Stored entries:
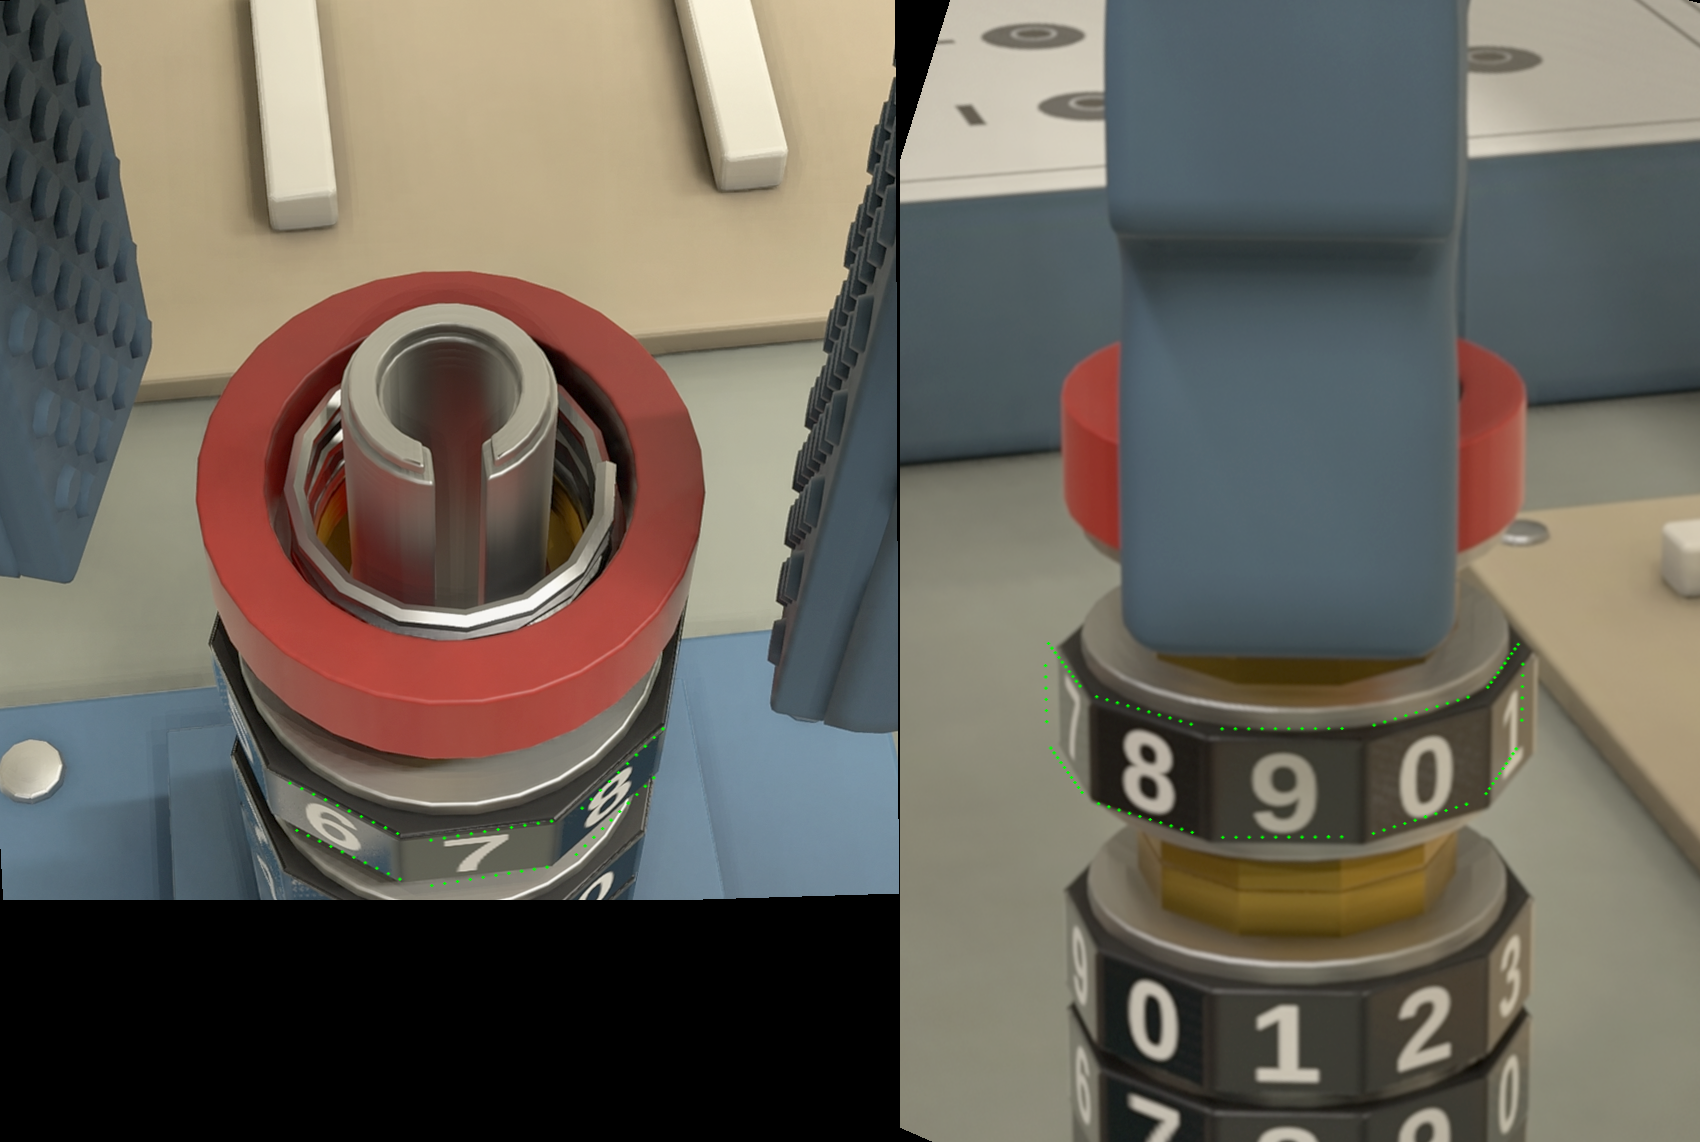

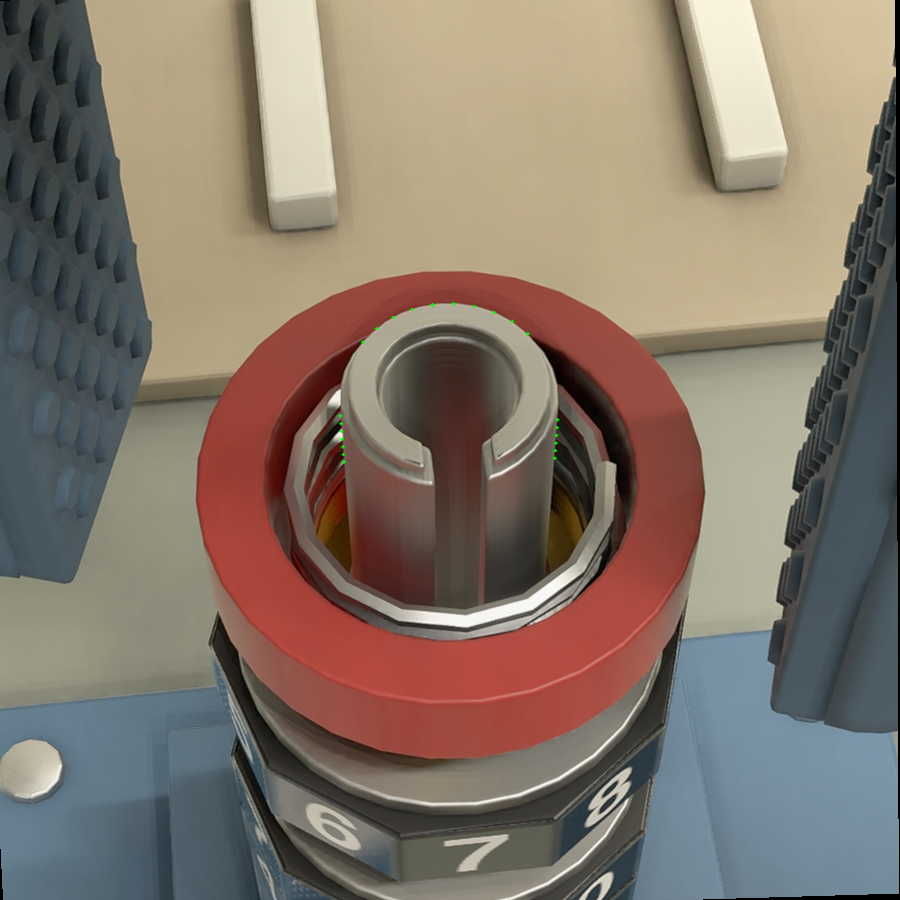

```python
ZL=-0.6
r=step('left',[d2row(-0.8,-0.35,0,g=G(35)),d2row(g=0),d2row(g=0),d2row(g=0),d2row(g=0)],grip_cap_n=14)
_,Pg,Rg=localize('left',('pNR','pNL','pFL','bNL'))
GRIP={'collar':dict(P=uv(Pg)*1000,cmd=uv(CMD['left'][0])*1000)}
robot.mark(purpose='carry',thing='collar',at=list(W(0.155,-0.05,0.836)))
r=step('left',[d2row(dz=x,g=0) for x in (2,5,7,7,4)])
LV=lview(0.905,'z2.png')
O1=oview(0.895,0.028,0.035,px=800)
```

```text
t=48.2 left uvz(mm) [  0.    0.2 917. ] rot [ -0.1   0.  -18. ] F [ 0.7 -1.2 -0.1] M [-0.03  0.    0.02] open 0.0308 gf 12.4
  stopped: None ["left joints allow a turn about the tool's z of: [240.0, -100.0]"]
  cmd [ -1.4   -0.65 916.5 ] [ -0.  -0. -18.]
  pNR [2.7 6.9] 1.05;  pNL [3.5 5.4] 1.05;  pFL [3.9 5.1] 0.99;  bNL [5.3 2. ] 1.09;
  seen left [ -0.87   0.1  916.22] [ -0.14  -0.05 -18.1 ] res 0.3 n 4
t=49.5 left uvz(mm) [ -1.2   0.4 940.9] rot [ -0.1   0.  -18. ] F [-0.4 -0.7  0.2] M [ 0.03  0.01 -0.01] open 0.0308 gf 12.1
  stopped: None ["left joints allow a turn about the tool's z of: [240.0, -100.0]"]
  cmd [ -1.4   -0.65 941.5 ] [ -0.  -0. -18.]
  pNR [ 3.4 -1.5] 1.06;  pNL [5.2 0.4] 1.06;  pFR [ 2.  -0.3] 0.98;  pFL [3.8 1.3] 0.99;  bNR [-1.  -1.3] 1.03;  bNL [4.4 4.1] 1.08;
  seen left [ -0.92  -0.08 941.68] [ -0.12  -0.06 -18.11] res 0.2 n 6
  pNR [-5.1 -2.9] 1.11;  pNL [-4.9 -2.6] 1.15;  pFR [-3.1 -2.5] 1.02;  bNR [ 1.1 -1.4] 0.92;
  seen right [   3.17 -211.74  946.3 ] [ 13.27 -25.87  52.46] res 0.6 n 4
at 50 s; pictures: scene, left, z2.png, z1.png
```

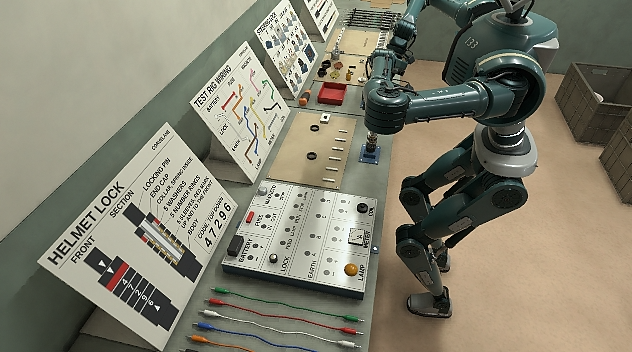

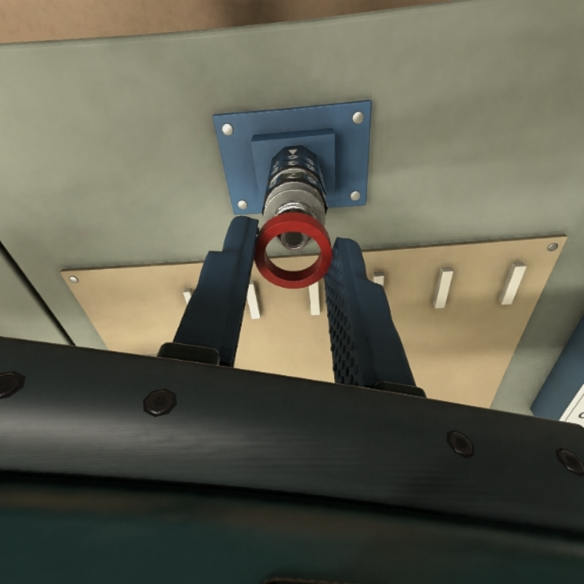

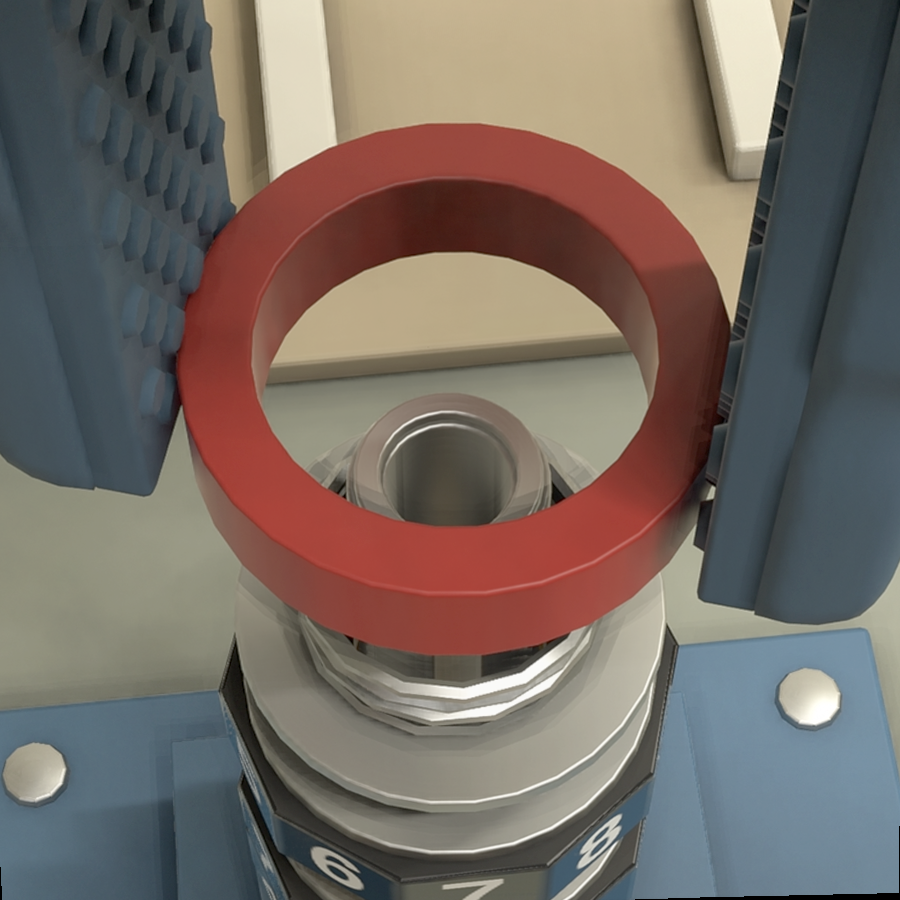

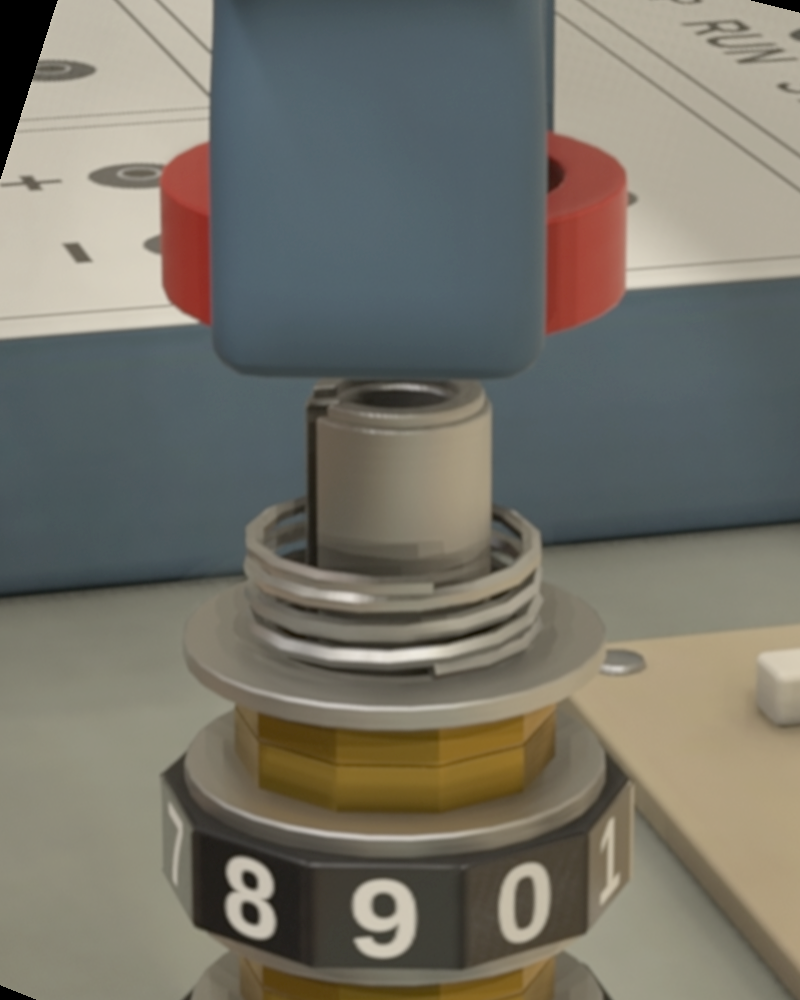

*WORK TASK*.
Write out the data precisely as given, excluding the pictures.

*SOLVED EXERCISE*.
```python
ZL=-0.6
r=step('left',[d2row(-0.8,-0.35,0,g=G(35)),d2row(g=0),d2row(g=0),d2row(g=0),d2row(g=0)],grip_cap_n=14)
_,Pg,Rg=localize('left',('pNR','pNL','pFL','bNL'))
GRIP={'collar':dict(P=uv(Pg)*1000,cmd=uv(CMD['left'][0])*1000)}
robot.mark(purpose='carry',thing='collar',at=list(W(0.155,-0.05,0.836)))
r=step('left',[d2row(dz=x,g=0) for x in (2,5,7,7,4)])
LV=lview(0.905,'z2.png')
O1=oview(0.895,0.028,0.035,px=800)
```

```text
t=48.2 left uvz(mm) [  0.    0.2 917. ] rot [ -0.1   0.  -18. ] F [ 0.7 -1.2 -0.1] M [-0.03  0.    0.02] open 0.0308 gf 12.4
  stopped: None ["left joints allow a turn about the tool's z of: [240.0, -100.0]"]
  cmd [ -1.4   -0.65 916.5 ] [ -0.  -0. -18.]
  pNR [2.7 6.9] 1.05;  pNL [3.5 5.4] 1.05;  pFL [3.9 5.1] 0.99;  bNL [5.3 2. ] 1.09;
  seen left [ -0.87   0.1  916.22] [ -0.14  -0.05 -18.1 ] res 0.3 n 4
t=49.5 left uvz(mm) [ -1.2   0.4 940.9] rot [ -0.1   0.  -18. ] F [-0.4 -0.7  0.2] M [ 0.03  0.01 -0.01] open 0.0308 gf 12.1
  stopped: None ["left joints allow a turn about the tool's z of: [240.0, -100.0]"]
  cmd [ -1.4   -0.65 941.5 ] [ -0.  -0. -18.]
  pNR [ 3.4 -1.5] 1.06;  pNL [5.2 0.4] 1.06;  pFR [ 2.  -0.3] 0.98;  pFL [3.8 1.3] 0.99;  bNR [-1.  -1.3] 1.03;  bNL [4.4 4.1] 1.08;
  seen left [ -0.92  -0.08 941.68] [ -0.12  -0.06 -18.11] res 0.2 n 6
  pNR [-5.1 -2.9] 1.11;  pNL [-4.9 -2.6] 1.15;  pFR [-3.1 -2.5] 1.02;  bNR [ 1.1 -1.4] 0.92;
  seen right [   3.17 -211.74  946.3 ] [ 13.27 -25.87  52.46] res 0.6 n 4
at 50 s; pictures: scene, left, z2.png, z1.png
```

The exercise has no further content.